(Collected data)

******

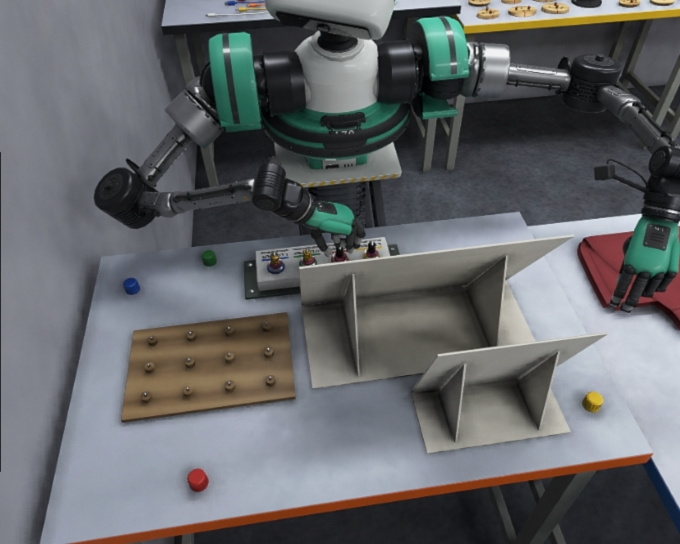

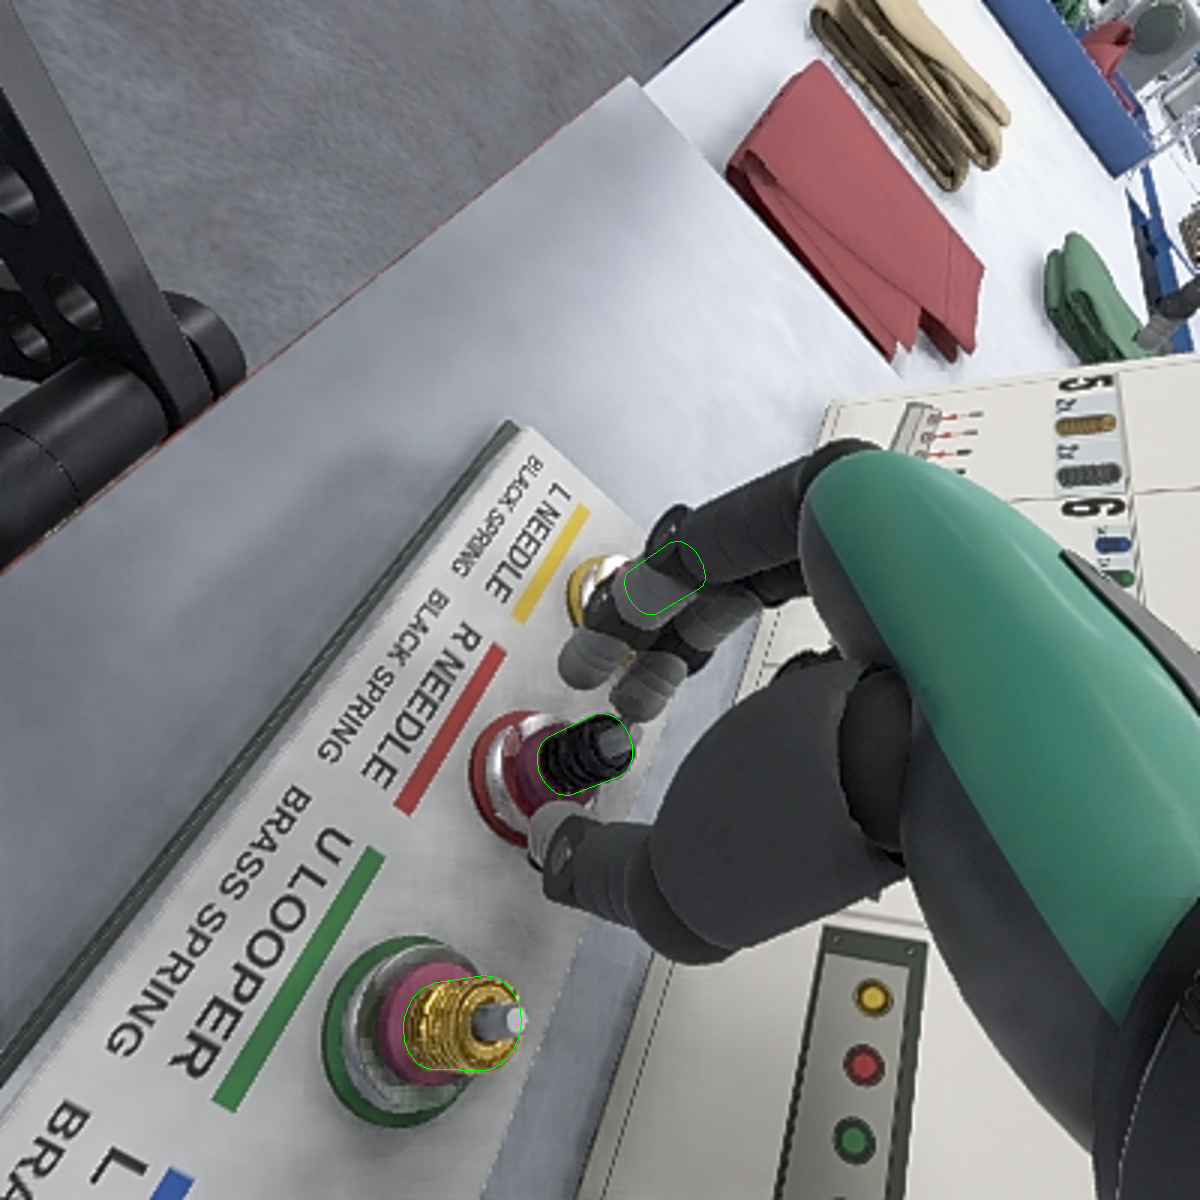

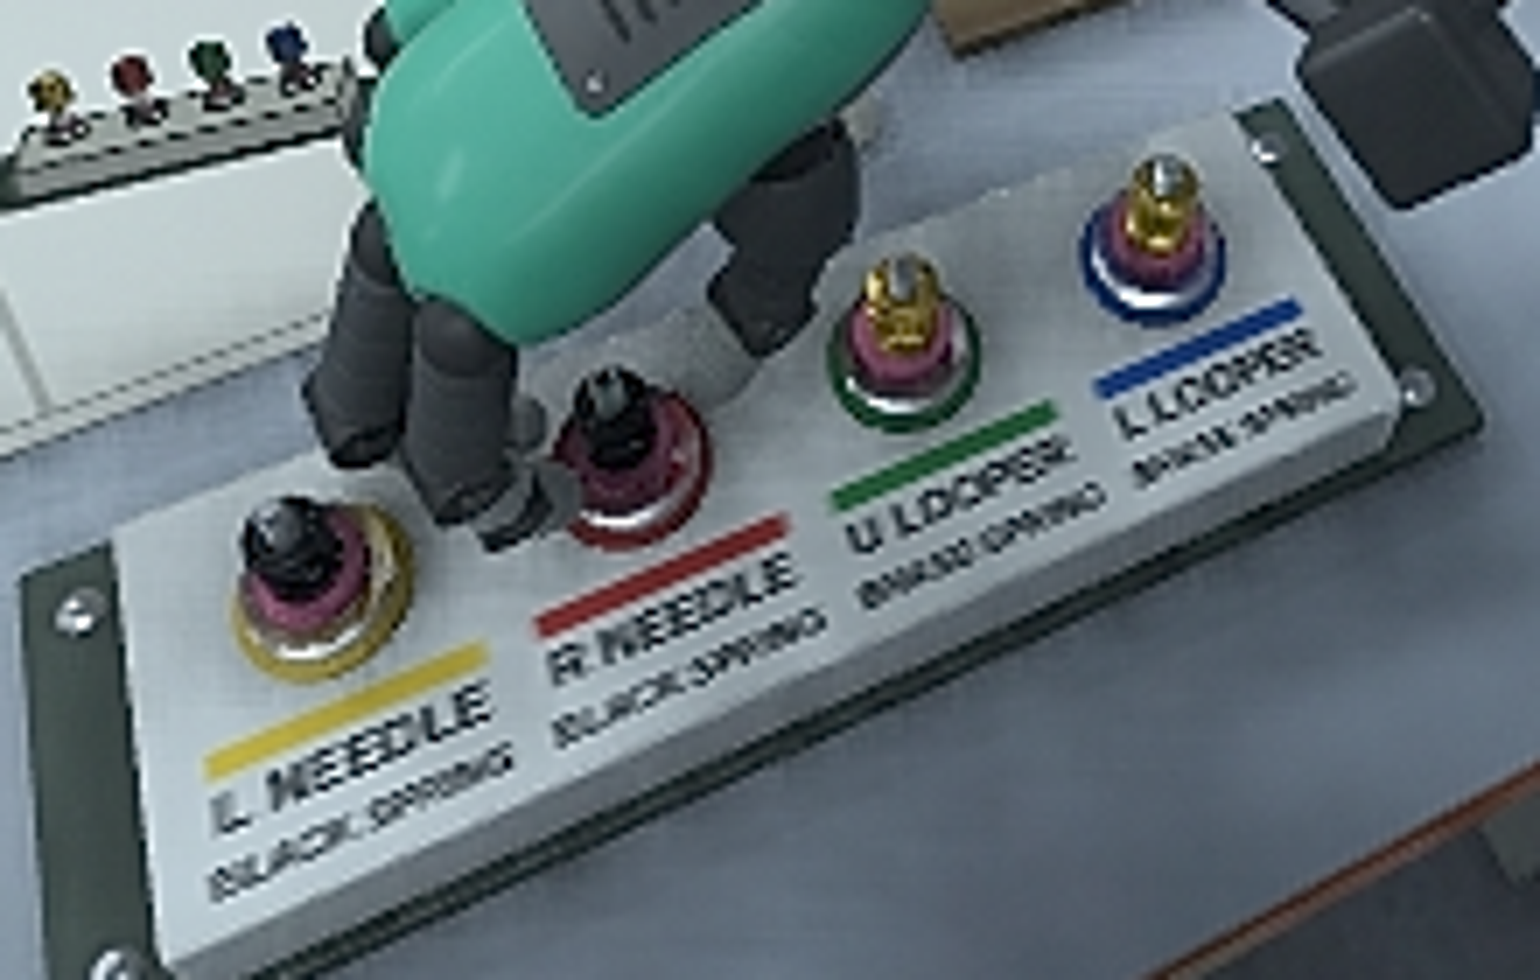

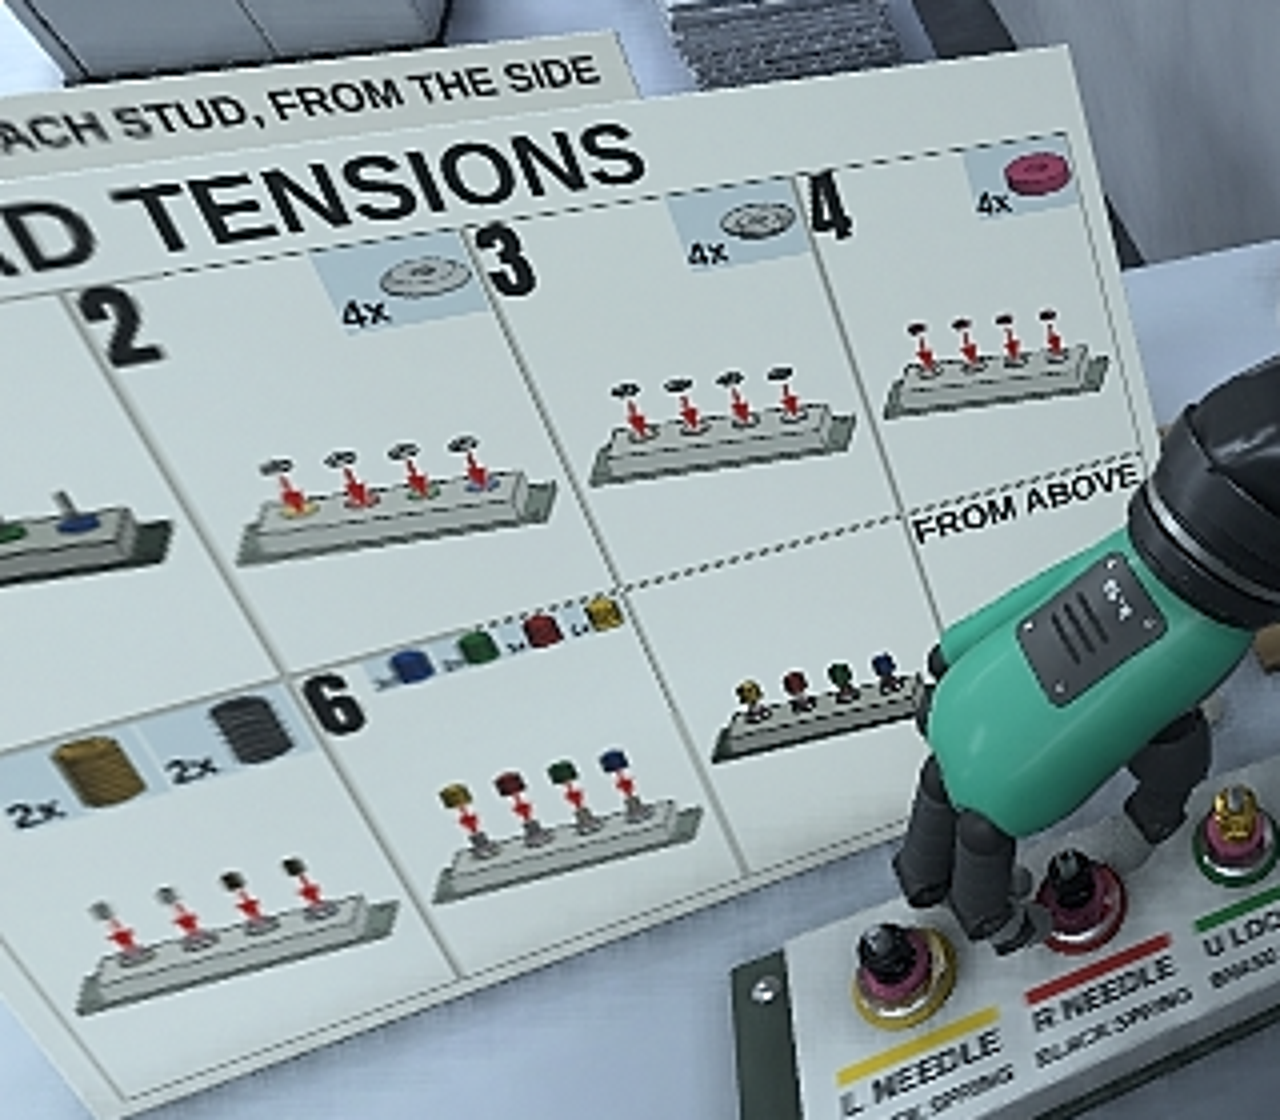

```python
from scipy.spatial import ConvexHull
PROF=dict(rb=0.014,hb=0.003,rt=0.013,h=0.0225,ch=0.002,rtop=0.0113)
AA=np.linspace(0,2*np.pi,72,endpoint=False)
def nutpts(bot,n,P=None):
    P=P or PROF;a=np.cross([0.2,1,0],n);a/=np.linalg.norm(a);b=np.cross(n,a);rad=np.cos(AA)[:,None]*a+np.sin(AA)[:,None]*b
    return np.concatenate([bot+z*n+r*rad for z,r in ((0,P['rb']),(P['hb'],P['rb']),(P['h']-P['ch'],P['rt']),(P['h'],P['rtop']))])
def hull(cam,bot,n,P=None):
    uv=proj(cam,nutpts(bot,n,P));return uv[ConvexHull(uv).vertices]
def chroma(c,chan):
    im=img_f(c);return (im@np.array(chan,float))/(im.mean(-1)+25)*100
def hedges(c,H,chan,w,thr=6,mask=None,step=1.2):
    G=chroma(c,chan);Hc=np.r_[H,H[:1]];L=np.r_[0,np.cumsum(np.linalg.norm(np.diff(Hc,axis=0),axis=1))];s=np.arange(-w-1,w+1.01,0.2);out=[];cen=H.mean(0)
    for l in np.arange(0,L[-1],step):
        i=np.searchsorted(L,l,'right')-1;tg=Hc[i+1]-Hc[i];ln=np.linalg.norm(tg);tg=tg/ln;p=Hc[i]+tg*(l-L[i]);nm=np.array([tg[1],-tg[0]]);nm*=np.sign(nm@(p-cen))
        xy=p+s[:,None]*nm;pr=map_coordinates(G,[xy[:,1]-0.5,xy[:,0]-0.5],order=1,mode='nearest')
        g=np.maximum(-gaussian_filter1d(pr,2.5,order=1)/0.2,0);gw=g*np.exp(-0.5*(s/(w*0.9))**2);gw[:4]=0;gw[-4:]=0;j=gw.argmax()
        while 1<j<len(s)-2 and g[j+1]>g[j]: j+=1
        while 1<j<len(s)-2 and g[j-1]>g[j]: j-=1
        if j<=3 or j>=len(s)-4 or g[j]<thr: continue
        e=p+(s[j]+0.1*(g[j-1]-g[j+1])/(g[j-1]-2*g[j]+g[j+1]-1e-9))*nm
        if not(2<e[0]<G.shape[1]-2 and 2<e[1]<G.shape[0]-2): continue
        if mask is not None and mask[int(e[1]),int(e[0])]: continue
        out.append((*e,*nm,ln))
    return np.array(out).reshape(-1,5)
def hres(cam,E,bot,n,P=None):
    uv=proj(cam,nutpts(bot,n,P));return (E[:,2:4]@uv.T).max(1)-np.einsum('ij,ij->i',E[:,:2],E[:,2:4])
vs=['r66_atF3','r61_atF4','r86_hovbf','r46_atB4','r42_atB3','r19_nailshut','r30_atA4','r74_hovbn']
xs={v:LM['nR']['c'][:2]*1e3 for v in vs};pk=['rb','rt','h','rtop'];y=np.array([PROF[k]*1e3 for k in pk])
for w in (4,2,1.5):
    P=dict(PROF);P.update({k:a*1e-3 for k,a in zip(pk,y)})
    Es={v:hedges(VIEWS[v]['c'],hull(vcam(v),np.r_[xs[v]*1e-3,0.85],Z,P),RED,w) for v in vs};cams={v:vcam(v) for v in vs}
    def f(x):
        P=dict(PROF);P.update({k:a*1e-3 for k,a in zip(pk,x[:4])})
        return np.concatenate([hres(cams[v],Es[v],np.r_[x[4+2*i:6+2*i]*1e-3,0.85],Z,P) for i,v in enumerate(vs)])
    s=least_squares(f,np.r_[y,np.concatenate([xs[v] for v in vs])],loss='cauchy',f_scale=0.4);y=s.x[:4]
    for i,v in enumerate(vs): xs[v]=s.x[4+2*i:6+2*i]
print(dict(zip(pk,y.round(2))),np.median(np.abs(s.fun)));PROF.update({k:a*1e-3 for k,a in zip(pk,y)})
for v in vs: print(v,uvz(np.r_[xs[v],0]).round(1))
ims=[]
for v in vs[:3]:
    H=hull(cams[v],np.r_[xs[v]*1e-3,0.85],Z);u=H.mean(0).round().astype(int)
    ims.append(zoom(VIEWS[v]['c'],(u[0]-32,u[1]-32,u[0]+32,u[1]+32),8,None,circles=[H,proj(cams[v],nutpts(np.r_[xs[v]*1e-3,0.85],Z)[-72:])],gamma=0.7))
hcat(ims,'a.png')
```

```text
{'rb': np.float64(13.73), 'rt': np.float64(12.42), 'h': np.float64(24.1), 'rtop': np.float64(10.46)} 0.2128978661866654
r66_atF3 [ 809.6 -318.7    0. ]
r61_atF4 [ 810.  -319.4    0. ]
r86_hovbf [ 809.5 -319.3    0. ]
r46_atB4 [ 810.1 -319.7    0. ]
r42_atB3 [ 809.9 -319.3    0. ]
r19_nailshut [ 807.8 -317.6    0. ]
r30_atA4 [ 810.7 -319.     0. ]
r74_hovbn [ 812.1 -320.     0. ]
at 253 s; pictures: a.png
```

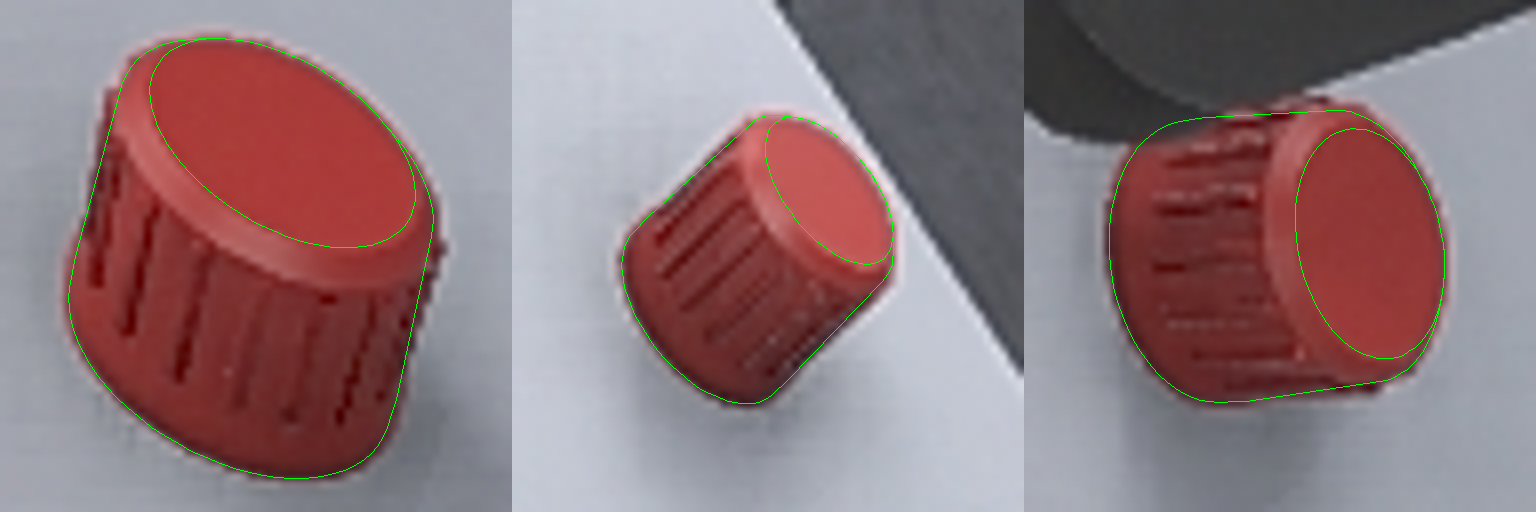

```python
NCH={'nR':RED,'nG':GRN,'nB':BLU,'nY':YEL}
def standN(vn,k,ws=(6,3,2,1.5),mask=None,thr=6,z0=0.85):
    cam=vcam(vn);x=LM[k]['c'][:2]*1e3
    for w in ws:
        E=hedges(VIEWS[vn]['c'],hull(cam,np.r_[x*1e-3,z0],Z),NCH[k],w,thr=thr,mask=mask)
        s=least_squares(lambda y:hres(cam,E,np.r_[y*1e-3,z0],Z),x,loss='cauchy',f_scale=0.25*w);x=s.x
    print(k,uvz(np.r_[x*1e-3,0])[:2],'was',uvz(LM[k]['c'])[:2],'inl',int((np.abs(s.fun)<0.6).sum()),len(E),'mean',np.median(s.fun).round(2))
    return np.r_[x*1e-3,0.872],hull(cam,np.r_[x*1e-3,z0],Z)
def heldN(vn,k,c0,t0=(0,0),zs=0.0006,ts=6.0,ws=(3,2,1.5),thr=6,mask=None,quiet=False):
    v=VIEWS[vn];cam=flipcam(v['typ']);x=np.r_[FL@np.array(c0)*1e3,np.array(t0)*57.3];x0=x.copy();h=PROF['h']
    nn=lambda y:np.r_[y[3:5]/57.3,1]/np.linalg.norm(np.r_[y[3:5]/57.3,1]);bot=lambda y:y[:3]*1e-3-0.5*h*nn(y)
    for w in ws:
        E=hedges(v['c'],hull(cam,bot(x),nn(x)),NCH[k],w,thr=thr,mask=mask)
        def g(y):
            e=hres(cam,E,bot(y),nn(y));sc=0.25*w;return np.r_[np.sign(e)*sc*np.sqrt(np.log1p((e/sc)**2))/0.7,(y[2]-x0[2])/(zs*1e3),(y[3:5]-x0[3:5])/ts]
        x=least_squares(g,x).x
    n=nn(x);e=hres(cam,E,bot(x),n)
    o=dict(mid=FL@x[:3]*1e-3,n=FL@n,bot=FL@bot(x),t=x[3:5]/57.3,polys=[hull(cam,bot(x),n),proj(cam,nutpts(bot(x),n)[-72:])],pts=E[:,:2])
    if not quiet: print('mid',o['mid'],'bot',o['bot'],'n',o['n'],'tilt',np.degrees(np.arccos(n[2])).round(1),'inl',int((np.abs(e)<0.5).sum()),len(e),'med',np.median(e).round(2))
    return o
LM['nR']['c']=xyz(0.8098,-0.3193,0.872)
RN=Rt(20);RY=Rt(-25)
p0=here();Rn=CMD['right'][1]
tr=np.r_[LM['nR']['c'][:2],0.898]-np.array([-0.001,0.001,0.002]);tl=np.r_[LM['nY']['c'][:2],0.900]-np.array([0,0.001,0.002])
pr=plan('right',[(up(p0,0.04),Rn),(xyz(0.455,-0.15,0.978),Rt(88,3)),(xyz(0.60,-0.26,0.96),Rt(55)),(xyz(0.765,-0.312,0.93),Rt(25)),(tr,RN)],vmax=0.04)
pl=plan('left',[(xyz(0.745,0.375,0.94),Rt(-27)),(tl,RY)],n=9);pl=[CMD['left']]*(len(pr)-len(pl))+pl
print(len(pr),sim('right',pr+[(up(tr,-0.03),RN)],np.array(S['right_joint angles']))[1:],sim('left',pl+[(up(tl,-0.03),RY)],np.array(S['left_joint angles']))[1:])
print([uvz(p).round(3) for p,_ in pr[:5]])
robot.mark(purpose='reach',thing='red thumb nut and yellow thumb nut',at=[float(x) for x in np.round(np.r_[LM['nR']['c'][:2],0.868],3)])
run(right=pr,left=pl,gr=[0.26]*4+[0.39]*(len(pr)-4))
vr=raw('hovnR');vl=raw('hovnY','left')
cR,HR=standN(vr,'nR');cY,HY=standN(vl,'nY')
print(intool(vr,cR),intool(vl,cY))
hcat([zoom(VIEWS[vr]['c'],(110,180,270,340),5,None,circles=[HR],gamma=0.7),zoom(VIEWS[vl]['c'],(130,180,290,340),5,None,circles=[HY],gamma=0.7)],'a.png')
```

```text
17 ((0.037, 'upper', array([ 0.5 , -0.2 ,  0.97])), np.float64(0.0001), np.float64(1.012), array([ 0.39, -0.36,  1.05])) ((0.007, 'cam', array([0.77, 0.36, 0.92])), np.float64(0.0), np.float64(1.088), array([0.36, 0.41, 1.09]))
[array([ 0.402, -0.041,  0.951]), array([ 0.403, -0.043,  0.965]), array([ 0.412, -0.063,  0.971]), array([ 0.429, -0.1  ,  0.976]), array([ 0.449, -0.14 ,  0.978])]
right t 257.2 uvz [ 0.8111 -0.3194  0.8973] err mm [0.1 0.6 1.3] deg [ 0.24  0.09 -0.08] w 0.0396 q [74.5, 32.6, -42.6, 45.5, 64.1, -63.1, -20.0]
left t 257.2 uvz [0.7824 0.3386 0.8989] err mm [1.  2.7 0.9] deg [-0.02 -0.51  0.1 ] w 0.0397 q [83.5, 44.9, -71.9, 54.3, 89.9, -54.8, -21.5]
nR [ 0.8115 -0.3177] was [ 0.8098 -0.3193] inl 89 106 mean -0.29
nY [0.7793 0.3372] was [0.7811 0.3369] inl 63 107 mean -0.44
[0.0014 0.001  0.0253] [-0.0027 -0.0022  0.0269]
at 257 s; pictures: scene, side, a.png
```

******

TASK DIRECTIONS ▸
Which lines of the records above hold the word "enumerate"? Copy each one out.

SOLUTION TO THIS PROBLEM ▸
        return np.concatenate([hres(cams[v],Es[v],np.r_[x[4+2*i:6+2*i]*1e-3,0.85],Z,P) for i,v in enumerate(vs)])
    for i,v in enumerate(vs): xs[v]=s.x[4+2*i:6+2*i]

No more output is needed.